Lego has made its second CEO appointment in the space of eight months, announcing that Niels Christiansen – current leader of Dutch manufacturer Danfoss – will step into the role that has been occupied since January by Bali Padda.

As interim CEO, the British-born Padda was the first non-Danish leader in Lego’s 85-year history, stepping up from the role of COO – and there’s every sign that the company was impressed by his performance. “Bali has been part of the Lego Group family for the past 15 years,” said former CEO Jorgen Vig Nordstrop, who has maintained links with the firm. “He played an integral role in the turnaround of the Lego Group, and during his time as CEO created a solid foundation from which to continue to transform the company.”

Padda – who will continue to hold a special-advisory role in the firm – joins the ranks of caretaker leaders who have successfully kept brands ticking over during times of change. It may be difficult to conceive of now in the light of his mythical image, but a certain Steve Jobs was hired as interim CEO for Apple back in 1997, re-joining the company he’d once founded – and we all know how that turned out. So what are the essential skills and qualities that an interim CEO needs to keep a company on track?

The Institute of Leadership & Management's CEO Phil James says: “The most important thing is that the individual takes the role seriously and focuses on making it a success, despite its short-term duration. It’s also crucial to honour the caretaking aspect of the post and try not to radically change anything that has been working well, so that the organisation can be passed on to the permanent replacement in good shape”

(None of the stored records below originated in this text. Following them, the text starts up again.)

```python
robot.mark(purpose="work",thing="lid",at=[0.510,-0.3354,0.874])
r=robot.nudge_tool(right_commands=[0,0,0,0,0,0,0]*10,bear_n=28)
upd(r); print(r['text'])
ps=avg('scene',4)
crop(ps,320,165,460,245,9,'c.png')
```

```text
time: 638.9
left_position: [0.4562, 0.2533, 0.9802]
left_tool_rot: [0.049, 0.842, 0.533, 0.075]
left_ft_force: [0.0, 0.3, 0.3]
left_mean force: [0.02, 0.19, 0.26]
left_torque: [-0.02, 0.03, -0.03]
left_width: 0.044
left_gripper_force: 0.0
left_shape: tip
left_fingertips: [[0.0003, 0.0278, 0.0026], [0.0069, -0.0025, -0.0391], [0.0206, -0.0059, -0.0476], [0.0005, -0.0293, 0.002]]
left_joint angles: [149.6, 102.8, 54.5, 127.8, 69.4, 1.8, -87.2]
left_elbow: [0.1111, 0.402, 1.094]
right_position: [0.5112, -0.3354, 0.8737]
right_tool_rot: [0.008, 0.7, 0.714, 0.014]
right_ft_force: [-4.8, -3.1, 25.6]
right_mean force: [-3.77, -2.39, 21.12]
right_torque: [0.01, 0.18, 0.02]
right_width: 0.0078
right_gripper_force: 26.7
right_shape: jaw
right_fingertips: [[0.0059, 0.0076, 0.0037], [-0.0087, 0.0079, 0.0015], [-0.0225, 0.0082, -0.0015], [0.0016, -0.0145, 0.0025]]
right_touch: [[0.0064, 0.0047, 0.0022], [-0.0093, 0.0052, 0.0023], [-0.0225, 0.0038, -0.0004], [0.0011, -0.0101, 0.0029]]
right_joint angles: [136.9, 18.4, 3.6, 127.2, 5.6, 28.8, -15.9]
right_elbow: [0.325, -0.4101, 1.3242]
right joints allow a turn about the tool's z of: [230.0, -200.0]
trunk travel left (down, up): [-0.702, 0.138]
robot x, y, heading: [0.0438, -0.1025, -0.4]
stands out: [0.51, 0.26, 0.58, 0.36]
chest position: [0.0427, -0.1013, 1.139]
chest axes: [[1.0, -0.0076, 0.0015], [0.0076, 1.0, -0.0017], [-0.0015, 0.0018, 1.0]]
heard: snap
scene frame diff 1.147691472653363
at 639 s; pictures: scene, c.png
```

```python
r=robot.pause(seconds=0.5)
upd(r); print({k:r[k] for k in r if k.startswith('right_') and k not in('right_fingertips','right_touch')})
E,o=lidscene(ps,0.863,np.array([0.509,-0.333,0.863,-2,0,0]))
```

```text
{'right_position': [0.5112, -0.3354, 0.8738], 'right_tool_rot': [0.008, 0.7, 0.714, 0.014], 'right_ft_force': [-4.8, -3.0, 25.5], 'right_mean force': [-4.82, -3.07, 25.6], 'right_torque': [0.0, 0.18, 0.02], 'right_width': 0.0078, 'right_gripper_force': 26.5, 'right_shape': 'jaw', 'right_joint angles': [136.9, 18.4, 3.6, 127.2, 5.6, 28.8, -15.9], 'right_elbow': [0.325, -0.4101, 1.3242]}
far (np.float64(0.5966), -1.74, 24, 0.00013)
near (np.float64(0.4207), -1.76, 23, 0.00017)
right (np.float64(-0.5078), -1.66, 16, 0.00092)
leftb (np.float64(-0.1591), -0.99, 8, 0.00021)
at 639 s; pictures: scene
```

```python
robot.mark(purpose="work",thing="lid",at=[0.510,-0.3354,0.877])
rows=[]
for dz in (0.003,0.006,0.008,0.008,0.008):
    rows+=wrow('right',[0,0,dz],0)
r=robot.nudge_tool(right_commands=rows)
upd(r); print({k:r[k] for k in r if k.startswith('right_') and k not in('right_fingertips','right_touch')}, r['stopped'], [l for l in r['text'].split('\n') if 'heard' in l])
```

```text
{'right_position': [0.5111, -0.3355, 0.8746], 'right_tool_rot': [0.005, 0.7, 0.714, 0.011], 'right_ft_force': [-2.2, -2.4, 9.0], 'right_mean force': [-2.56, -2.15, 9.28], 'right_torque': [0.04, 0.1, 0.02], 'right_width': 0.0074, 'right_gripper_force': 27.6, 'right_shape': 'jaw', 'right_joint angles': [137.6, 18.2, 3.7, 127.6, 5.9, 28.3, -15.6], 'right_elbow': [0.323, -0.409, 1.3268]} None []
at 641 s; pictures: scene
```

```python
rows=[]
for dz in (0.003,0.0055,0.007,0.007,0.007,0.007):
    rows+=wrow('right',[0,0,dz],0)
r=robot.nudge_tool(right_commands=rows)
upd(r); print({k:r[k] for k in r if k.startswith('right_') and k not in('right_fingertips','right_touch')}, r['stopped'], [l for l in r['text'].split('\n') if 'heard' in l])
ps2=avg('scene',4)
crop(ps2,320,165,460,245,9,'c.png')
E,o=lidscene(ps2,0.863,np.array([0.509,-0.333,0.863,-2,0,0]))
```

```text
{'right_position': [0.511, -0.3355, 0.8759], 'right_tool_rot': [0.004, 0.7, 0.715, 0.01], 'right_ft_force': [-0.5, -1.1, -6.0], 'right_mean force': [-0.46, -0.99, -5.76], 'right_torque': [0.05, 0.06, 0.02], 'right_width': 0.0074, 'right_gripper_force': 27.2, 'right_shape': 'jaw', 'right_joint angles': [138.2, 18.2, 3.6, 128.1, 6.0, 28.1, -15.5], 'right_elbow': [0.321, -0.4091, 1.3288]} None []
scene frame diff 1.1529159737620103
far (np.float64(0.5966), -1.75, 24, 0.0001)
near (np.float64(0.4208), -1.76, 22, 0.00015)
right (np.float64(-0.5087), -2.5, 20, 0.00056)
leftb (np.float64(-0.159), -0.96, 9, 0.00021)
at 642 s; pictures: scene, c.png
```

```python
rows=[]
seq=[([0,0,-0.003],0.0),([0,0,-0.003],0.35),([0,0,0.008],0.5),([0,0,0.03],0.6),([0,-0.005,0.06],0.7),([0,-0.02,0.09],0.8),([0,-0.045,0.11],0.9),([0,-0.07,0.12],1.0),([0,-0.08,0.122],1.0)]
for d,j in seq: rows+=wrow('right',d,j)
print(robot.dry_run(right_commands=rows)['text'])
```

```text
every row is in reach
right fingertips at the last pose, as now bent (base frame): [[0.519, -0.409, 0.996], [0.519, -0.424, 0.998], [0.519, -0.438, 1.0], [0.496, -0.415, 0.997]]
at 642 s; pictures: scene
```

James notes: “As with any senior leadership position, you’re only as good as the people around you. So whether you’re an interim or in it for the longer term, it’s about building those relationships and trusting the people that you work for. An interim from the board will already understand the company culture, and hopefully maintain some of the best elements of what people liked about the outgoing CEO.

“But there could also be opportunities to correct some things that you didn’t think your predecessor did quite as well as they could – and ensure that those adjustments last into the tenure of the incoming permanent CEO. Was your predecessor visible enough? Were they well known enough among the staff? Did they get to know the customers? Did they manage remotely, or were they more hands on?”

James adds: “If you develop an interest in taking up the job on a permanent basis, then excel in your people skills and grasp of the culture so that the board will think that giving the post to anyone else would be a mistake. If you’re doing it because it suits you to be an interim, then have a comprehensive handover strategy in place.”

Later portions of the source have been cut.